One of the greatest things Kurt Busch achieved in his NASCAR career will not be found on a statistic sheet, nor shown in a highlight reel when he’s eventually inducted into the Hall of Fame.
Considering Busch spent 23 years making starts at stock car racing’s highest level, that might be hard to believe. Busch is a Daytona 500 winner, Cup Series champion, All-Star Race winner and at a time, had a near-certain lock on the Bristol Motor Speedway concrete. It is not an exaggeration to say Busch experienced just about everything the sport could throw at him.
The process of navigating all of that also helped bring about his other great accomplishment: the complete reinvention of his personality and likeability.
Busch is a talented son of a gun, and no one has ever questioned what he could do behind the wheel of a race car or his ability to carry that car or race team when needed. But for much of Busch’s career, that talent was overshadowed by his antics.
Bold. Brash. Immature. Unprofessional. The list goes on. Busch was tagged with plenty of unflattering descriptors.
It was self-inflicted. Busch could blow up as quickly as he could drive. There are montages on YouTube still available to relive those moments, including one memorable quote about a monkey and a football.
Busch never discriminated with his blow-ups – they were aimed everywhere. At his race team, the media, and other drivers. His brother didn’t escape, either. Kurt and Kyle went through an extended period of not talking after wrecking together in the 2007 All-Star Race.
There were also off-track incidents that landed him in trouble. For the longest time, Busch just couldn’t get out of his own way.
Consider that a year after winning the championship, Busch was benched by Roush Racing for the final two races of the 2005 season after being charged with reckless driving. There was mutual separation from Team Penske after the 2011 season after his being caught on camera cursing at a television reporter.
In 2012, Busch was suspended for threatening to beat up a reporter after a race. He ripped a different reporter’s papers in the media center after a press conference, having disagreed about something he said that was in a transcript.

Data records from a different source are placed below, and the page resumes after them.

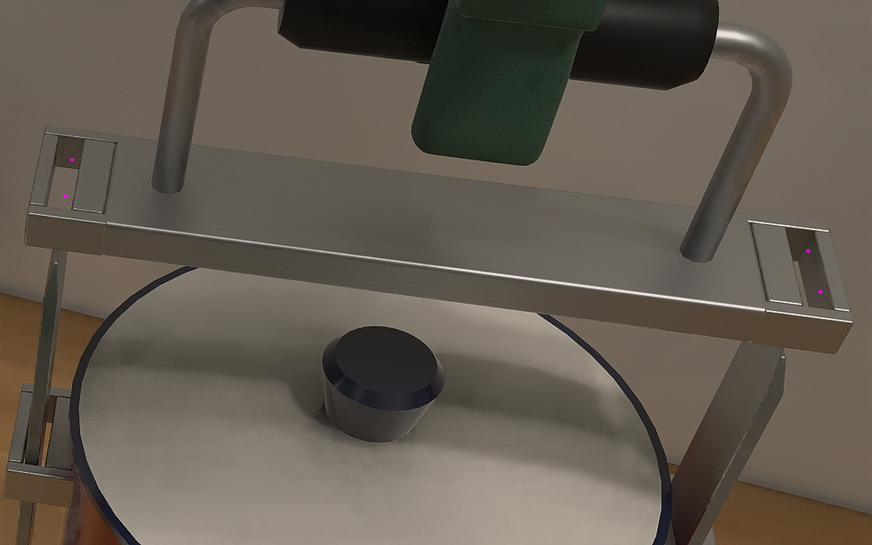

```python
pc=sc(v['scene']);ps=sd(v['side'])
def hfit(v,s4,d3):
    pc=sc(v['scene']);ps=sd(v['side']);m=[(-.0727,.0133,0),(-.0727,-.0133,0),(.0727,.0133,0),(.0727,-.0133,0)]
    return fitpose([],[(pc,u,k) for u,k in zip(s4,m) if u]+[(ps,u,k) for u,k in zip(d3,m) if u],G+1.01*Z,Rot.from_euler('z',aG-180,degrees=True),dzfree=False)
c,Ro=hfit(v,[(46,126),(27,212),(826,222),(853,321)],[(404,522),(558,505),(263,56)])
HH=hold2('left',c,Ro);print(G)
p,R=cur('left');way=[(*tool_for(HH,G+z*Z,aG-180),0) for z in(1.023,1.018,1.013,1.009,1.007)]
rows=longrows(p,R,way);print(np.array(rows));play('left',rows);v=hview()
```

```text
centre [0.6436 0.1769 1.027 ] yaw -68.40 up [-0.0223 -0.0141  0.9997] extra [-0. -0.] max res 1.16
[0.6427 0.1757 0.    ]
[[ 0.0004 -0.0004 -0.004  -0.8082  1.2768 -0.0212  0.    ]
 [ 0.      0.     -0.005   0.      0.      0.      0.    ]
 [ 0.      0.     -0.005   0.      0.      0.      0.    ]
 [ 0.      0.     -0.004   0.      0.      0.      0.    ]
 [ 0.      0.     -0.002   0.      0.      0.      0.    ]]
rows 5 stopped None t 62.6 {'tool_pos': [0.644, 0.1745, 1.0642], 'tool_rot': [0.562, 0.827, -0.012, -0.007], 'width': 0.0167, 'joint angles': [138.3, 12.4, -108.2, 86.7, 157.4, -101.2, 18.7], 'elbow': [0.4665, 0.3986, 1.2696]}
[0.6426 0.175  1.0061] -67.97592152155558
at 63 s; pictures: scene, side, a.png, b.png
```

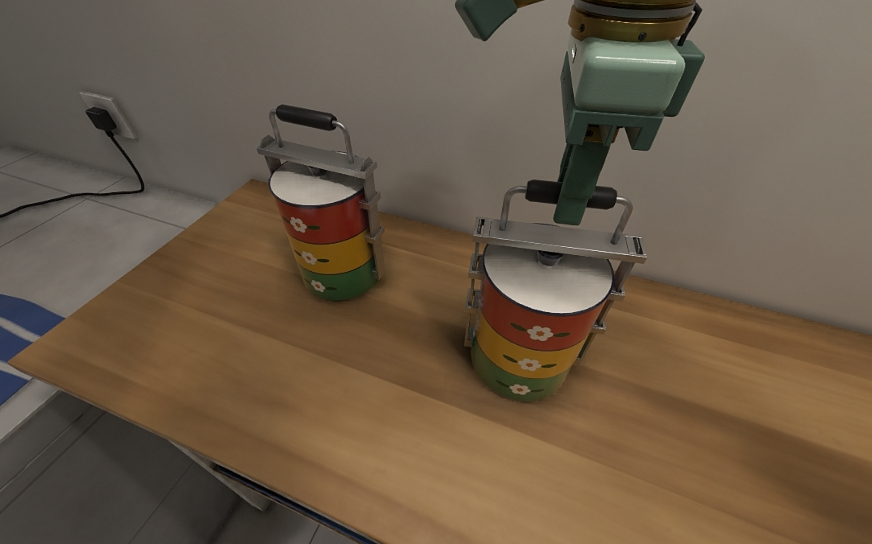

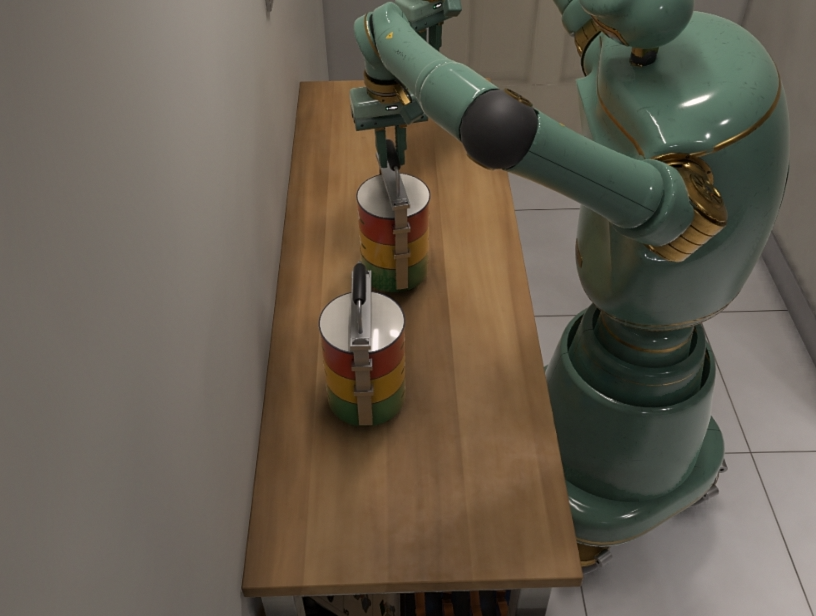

Somewhere along the way though a switch finally flipped, leading to an incredible transformation that resulted in his becoming one of the most respected individuals in the NASCAR garage. And one who was showered in love and appreciation after announcing Saturday at Las Vegas Motor Speedway he would not return to racing this season or run full-time in 2023.
Perhaps it was being humbled driving for James Finch (in 2012) and Furniture Row Racing before Furniture Row became a contender. Maybe it was the second chance he got driving championship-caliber equipment for team owners like Tony Stewart and Chip Ganassi.
It also might have been realizing that being ‘The Outlaw’ wasn’t all that great. Being suspended for his on-track actions for off-track accusations can wake someone up really quickly. Every driver acknowledges it’s not a good feeling seeing someone else drive your race car.
Busch wasn’t going to get many second chances, so he needed to make his stick. He did.
Maturity and respect became the way. Over time, Busch worked to be a better person and show change he was changing. As he did, the response to him changed. Fans began cheering when Busch won and acknowledging the difference seen in him.
Remember when people tried to say there was a “new Kyle Busch” as he experienced his own troubles? Well, a new attitude may not have stuck on the youngest Busch, but it certainly did on the older one.
It is not easy to reinvent yourself. It’s even harder for a professional athlete stuck in his ways for so long and living a high-stress, highly competitive lifestyle.
Kurt Busch did to the betterment of himself and the sport. Unfortunately, he will not get to finish his career the way he hoped: competing for a championship with 23XI Racing and being the one to decide when his last race will be as a full-time competitor. Hopefully, Busch will return to 100% health-wise and be able to climb behind the wheel again if he chooses.
If that day doesn’t come, have no fear. Busch is reinventing himself as a resource for 23XI Racing while on the sidelines. Maybe he’ll also do so in another role in the sport.
Whatever it is that Busch does next, it’ll be as the best version of himself. And whatever he does next, Busch is bound to be great.